InterNations Featured Blog
Matt: Gaijin Chameleon
Please tell us a little bit about yourself. Who you are, where you come from, when you moved to Japan, etc.
I was actually born in Korea, but when I was one year old I moved to America and became a US citizen. I’ve lived all over America in 5 different states and a dozen different cities before moving to Japan in 2008. I’ve lived in Fukuoka prefecture on the southern island of Kyushu since 2009.
When and why did you decide to start blogging about your experiences?
I have a YouTube channel that is now becoming more popular, but early on I was annoyed with the limitations of videos. To give the same amount of information I can convey in a blog post would take maybe 10-15 minutes of video. A video that long would take 20-30 minutes to shoot and then maybe an hour or two to edit. And then, it still wouldn’t be as comprehensive as you can make a blog post. Plus, once a video is uploaded you really can’t go back and edit or add new information. So I started a new blog to supplement my YouTube channel in early 2011. My two rules are I only write about something that interests me and anything I write must be funny as well as informative.
Do you have any favorite blog entries of yours?
Tell us about the ways your new life in Japan differs from that back home. Did you have trouble getting used to the new circumstances? Did you experience culture shock?
I had moved around a lot before I arrived in Japan so I was used to uprooting and replanting. Aside from the language there wasn’t anything major that surprised me. The longer I live here the more I discover and learn. Maybe the biggest differences are how Japanese people typically just quietly accept things, where I’m always asking, “Why?” or “Why not?” and the relationships between men and women seem a bit archaic at times. Oh, and Japanese variety shows are absolutely insane!
Do you think you were fully prepared for what awaited you in Japan? If you could, would you change some decisions/preparations you made?
Mentally you have to be like water. If you can just go with the flow, then life has to work really hard to shake you. I’ve always been like that, so mentally I don’t think I could have been more ready. There are some things that I could have maybe brought with me that are difficult to find in Japan, like a can opener or something, but that’s trivial really. The biggest thing is language. I studied French for 8 years and then up and moved to Japan. French is about as useful in Japan as gold bars are to a drowning man. You can never have enough Japanese before coming to Japan.
Every expat knows that expat life comes with some hilarious anecdotes and funny experiences. Care to share one with us?
I did an interview for a local cable news channel that was interviewing foreigners living in Fukuoka. When I arrived for the interview they were surprised because my American name and my Korean face don’t match. They asked me where I was from and I said America.
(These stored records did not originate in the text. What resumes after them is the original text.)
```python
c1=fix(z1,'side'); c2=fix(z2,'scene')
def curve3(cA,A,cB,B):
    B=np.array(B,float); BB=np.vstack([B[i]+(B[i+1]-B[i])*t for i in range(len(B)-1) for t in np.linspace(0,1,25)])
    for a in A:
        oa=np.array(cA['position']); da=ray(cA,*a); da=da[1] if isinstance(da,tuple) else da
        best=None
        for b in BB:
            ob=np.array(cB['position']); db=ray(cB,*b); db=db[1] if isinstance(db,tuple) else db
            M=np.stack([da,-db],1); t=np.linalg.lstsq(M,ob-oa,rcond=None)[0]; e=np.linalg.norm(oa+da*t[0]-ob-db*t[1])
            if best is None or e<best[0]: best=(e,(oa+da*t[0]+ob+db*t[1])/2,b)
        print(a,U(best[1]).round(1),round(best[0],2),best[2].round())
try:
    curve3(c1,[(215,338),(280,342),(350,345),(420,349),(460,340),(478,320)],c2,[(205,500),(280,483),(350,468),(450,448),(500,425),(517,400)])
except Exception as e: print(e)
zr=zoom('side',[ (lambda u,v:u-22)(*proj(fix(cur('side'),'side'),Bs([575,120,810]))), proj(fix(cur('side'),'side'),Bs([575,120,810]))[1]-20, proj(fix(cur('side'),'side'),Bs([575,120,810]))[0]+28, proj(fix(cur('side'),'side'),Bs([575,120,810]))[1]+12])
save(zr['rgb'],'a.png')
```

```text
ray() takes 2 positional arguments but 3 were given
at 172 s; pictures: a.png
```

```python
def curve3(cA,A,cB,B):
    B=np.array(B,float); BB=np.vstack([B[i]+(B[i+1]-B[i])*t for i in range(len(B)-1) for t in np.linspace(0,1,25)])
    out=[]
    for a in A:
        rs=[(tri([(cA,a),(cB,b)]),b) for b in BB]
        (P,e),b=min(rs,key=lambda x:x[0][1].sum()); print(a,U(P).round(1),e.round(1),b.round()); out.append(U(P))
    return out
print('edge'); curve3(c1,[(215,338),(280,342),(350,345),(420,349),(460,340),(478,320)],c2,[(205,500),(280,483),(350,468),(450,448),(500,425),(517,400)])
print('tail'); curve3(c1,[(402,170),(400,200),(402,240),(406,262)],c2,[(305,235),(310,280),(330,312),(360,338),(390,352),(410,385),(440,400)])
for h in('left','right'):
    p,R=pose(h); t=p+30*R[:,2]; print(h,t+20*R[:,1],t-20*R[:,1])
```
They looked confused at this answer so I told them that I was born in Korea. They immediately scribbled “Korean” next to my name.
Which three tips would you like to give future expats before they embark on their new life in Japan?
- Be realistic. I see a lot of people imagining Japan as this sort of fairytale place with schoolgirls in short skirts, sushi joints on every block, and wacky insanely entertaining antics. While there is some of all of that, Japan is much more normal and all of the stuff you imagine about Japan typically only makes up a small fraction of reality here. Don’t come just because you LOVE anime or manga. Anime and manga of course often portray exaggerated reality or really just pure fiction. Everyday life doesn’t match up and if you want to be the anime character with the bleached hair and bad attitude that everyone secretly relies on you’ll be in for a rude awakening.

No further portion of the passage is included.